Just when it looked like Oakland’s actions were designed to infuriate its fellow owners, the A’s made a surprise splash days before training camps opened by signing highly-regarded Cuban export Yoenis Cespedes to a 4-year $36 million contract.  During games that either Coco Crisp or Kurt Suzuki rest, it’s possible Cespedes will make more money this year than the rest of the batting order combined.  Cynics can point out that the signing of Cespedes serves the A’s two purposes; the splashy contract silences, to a degree, owners who effectively cut the A’s a check via MLB’s revenue sharing agreement, and it also gives the A’s a potentially valuable trading chip should they have little intention of actually paying out the full value of the contract.
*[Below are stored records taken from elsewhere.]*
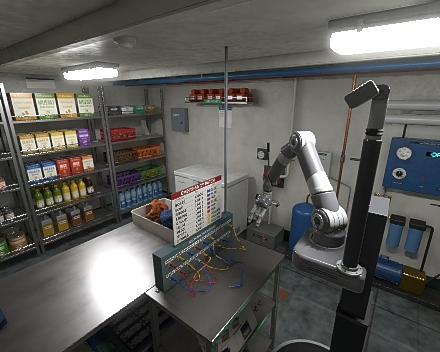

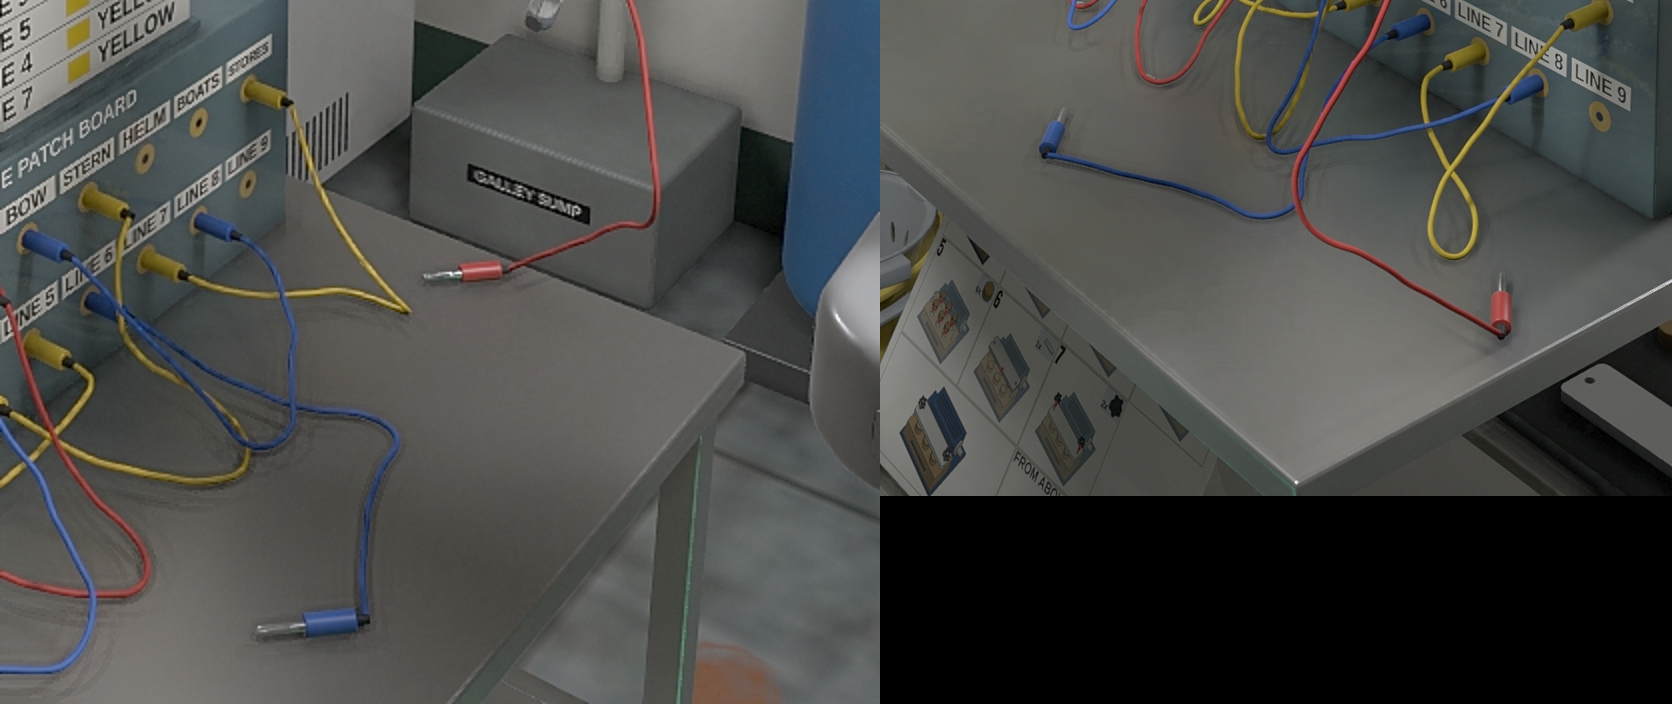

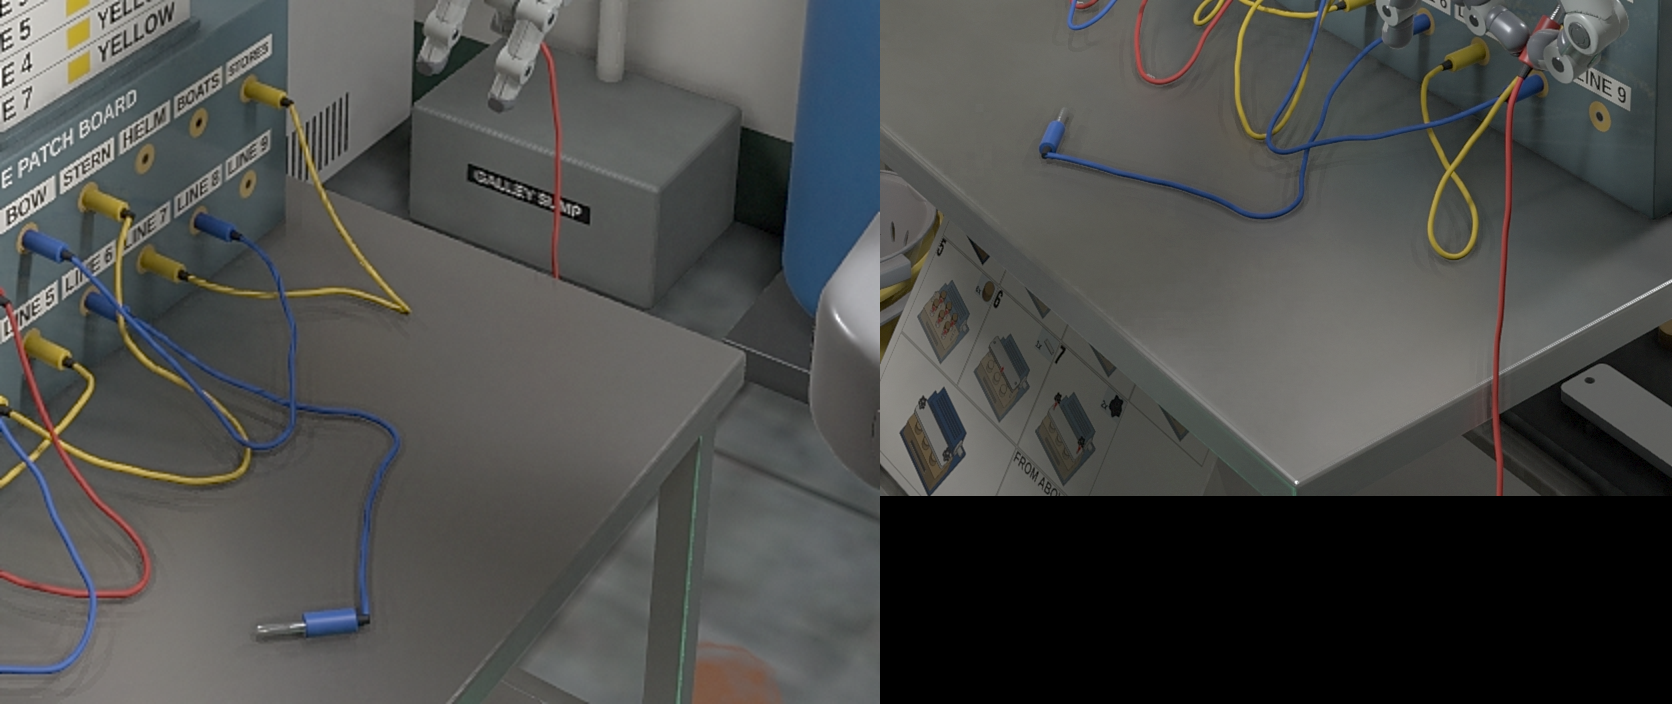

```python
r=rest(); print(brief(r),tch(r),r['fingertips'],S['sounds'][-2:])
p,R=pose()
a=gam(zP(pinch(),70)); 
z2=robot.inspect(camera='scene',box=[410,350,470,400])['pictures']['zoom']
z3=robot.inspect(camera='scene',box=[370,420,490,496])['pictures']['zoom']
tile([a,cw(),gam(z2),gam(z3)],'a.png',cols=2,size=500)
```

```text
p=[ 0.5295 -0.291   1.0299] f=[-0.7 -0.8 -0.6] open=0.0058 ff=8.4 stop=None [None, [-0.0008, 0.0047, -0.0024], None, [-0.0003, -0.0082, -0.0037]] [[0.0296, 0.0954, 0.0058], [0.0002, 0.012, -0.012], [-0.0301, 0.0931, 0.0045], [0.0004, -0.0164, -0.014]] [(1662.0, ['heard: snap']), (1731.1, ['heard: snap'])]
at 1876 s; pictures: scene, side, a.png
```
In gutting its rotation, the A’s may have traded away a lot of upside but that doesn’t mean they’ll be that much worse than last year, it just means they won’t be as good as they could have been without the moves.  On offense, Cespedes and two-thirds of a season of Manny Ramirez should easily top the production of Willingham and Hideki Matsui who gave the A’s less production last year than the average AL shortstop, let alone that of a designated hitter.  A full year of production from impressive 2011 rookie second baseman Jemile Weeks, a 2011 mid-season call-up, and the fact that every Opening Day starter other than Coco Crisp is in his 20s means there should be some production gains in 2012 that aren’t readily visible to fans and analysts.

The A’s won’t be exciting, they have no shot at contending for the playoffs but with Cespedes and Ramirez at least there is a reason to glance at the team’s box scores every once in a while.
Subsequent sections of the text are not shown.